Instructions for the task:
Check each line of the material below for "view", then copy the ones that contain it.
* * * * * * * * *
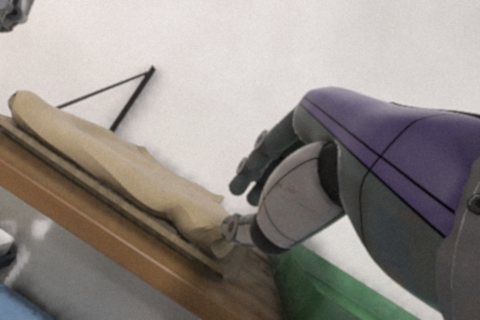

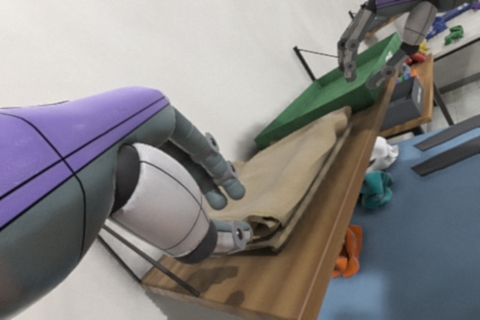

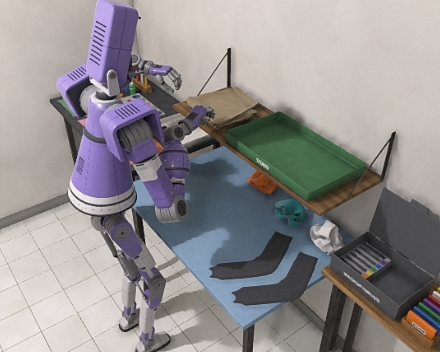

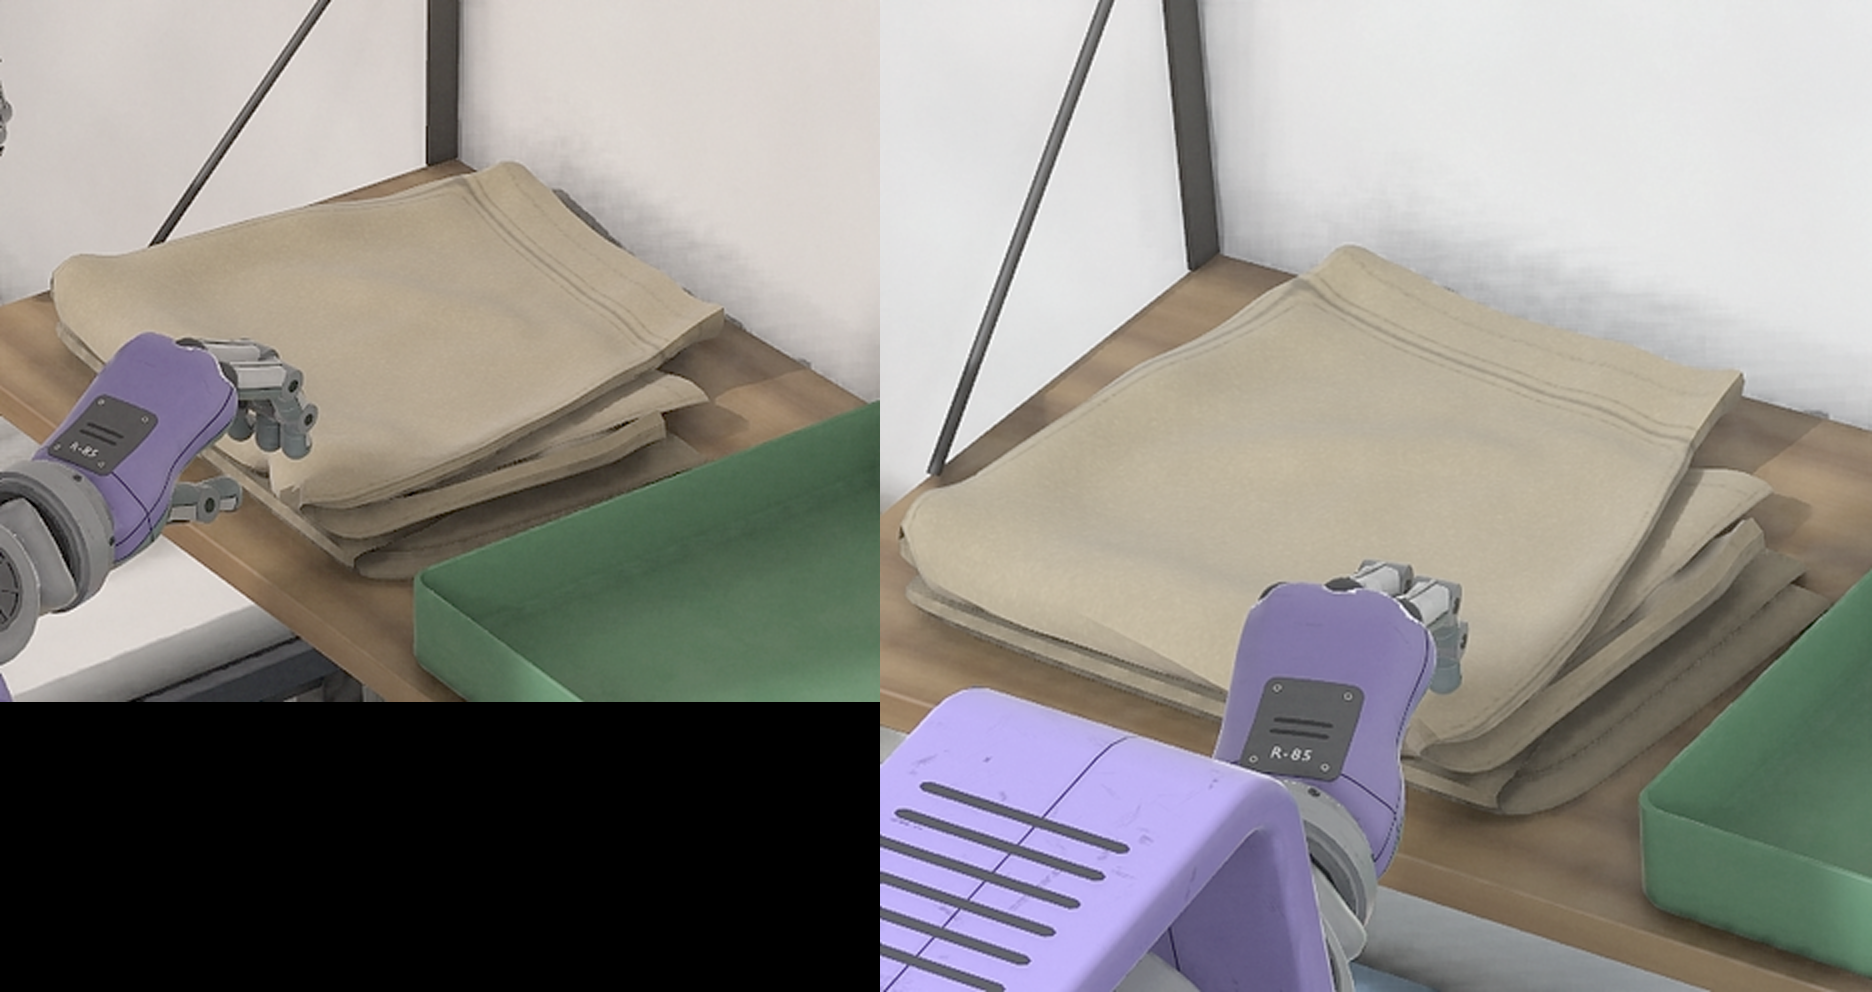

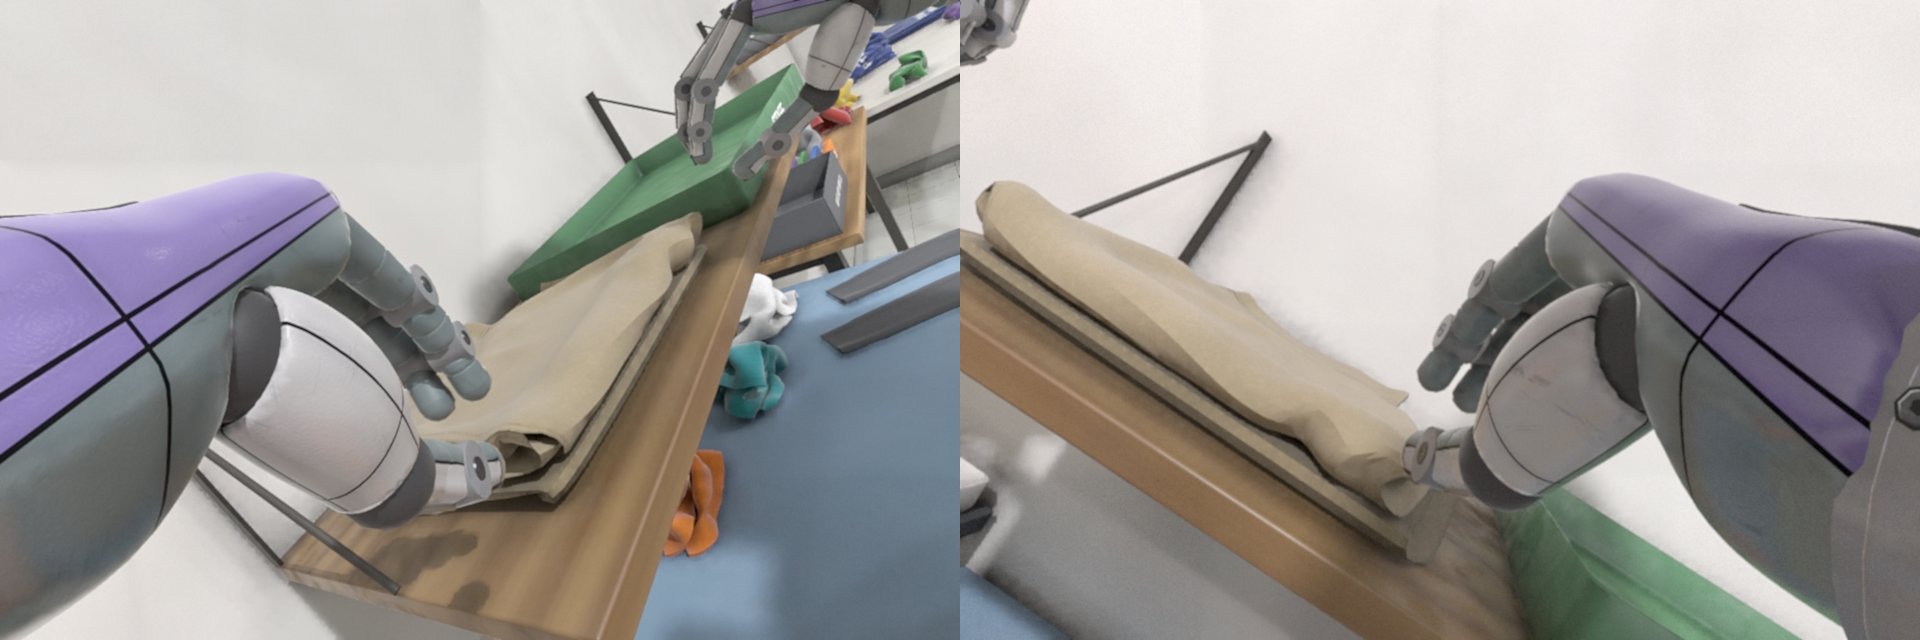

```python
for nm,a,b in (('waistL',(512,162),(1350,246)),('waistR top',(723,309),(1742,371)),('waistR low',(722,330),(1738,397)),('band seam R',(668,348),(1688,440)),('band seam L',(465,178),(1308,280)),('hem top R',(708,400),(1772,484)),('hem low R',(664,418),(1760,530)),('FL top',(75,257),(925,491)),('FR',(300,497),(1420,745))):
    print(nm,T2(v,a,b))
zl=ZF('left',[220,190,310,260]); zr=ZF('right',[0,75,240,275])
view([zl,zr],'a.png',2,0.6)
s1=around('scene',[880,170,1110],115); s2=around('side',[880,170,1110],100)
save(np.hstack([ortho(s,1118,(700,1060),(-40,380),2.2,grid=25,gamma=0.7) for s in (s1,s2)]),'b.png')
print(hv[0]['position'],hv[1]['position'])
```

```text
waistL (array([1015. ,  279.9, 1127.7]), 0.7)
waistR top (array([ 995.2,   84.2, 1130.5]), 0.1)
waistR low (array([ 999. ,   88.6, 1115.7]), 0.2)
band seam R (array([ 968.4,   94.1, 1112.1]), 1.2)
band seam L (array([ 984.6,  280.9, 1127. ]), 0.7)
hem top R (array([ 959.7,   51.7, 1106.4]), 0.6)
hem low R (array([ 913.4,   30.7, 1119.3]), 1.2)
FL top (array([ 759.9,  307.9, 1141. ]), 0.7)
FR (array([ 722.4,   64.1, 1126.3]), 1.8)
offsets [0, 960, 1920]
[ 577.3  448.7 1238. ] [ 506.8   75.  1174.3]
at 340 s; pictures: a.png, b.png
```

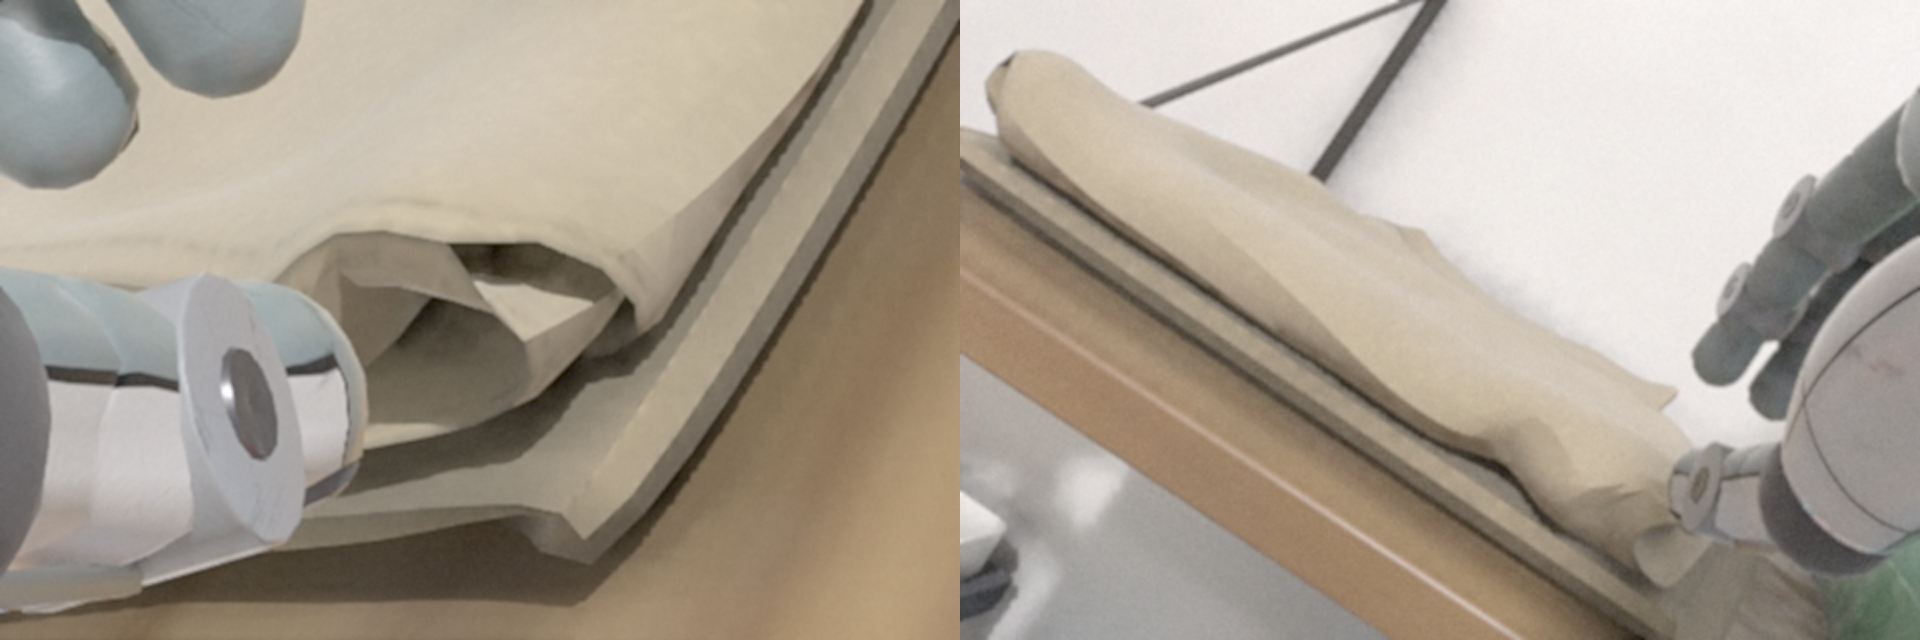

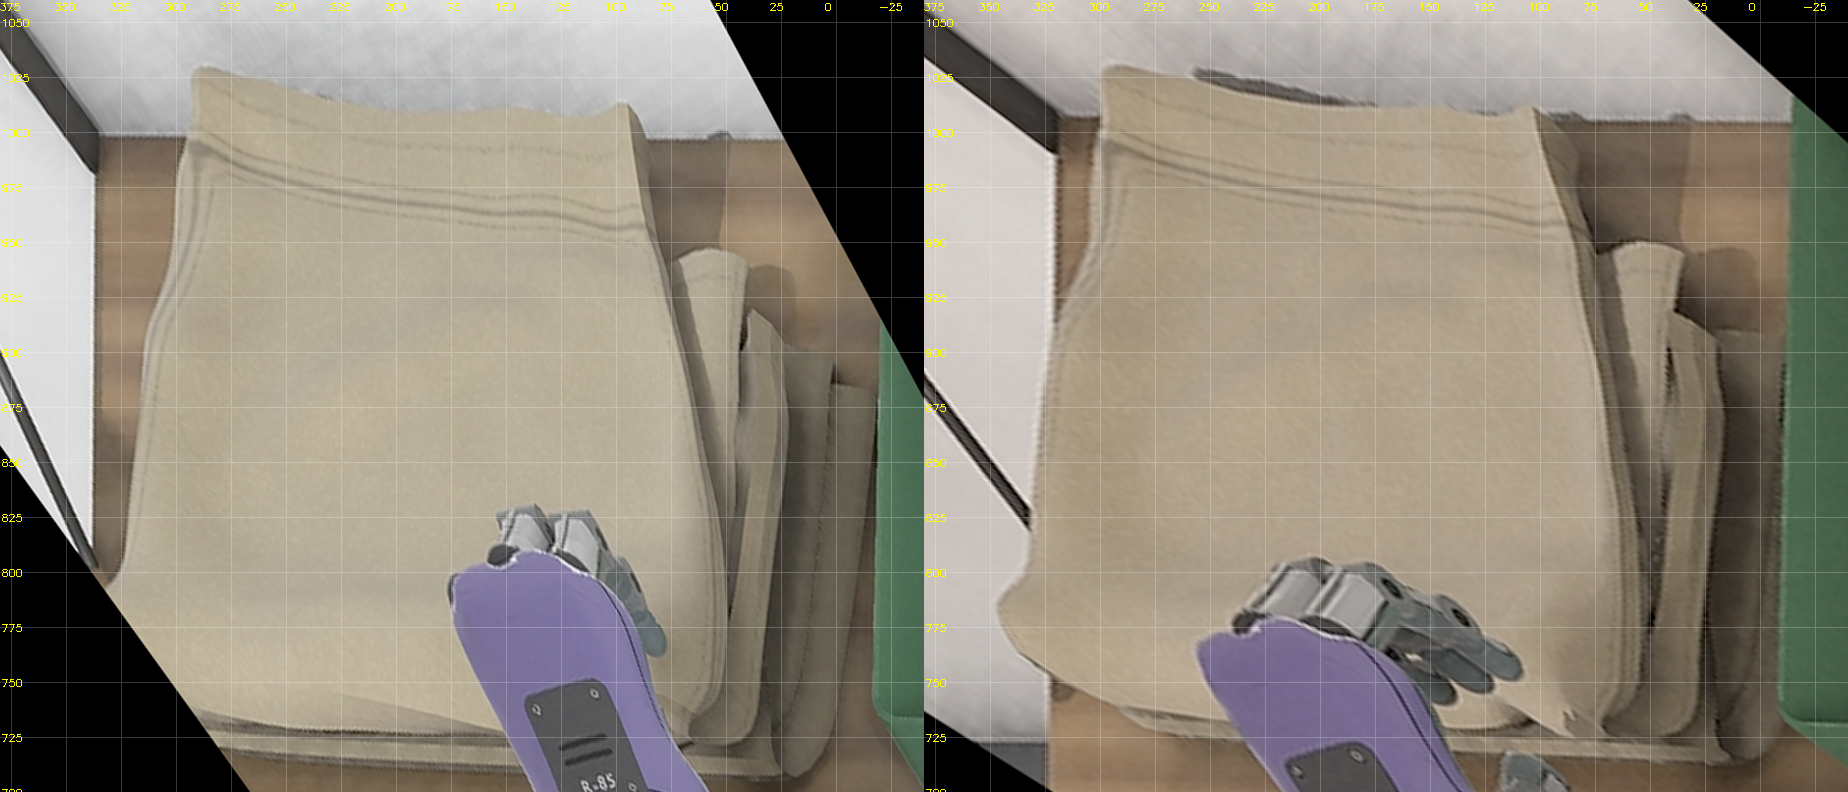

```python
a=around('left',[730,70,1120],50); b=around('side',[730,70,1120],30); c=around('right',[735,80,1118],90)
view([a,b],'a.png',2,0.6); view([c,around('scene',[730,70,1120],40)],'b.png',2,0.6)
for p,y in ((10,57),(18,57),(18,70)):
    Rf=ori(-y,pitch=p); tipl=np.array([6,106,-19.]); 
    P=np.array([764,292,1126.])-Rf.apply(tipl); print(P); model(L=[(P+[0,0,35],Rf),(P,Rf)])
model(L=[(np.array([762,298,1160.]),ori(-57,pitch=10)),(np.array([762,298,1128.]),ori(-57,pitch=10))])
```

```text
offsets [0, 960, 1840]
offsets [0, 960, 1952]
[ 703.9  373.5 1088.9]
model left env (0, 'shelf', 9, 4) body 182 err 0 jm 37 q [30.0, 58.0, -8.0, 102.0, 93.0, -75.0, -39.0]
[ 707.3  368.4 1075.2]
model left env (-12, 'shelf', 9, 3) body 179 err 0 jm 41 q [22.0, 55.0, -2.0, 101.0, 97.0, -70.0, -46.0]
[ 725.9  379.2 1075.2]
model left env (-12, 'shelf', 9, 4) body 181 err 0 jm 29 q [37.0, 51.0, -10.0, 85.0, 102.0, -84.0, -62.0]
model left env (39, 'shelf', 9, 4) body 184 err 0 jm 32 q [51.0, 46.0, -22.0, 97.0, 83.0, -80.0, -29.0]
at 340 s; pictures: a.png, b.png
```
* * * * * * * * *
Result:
view([zl,zr],'a.png',2,0.6)
view([a,b],'a.png',2,0.6); view([c,around('scene',[730,70,1120],40)],'b.png',2,0.6)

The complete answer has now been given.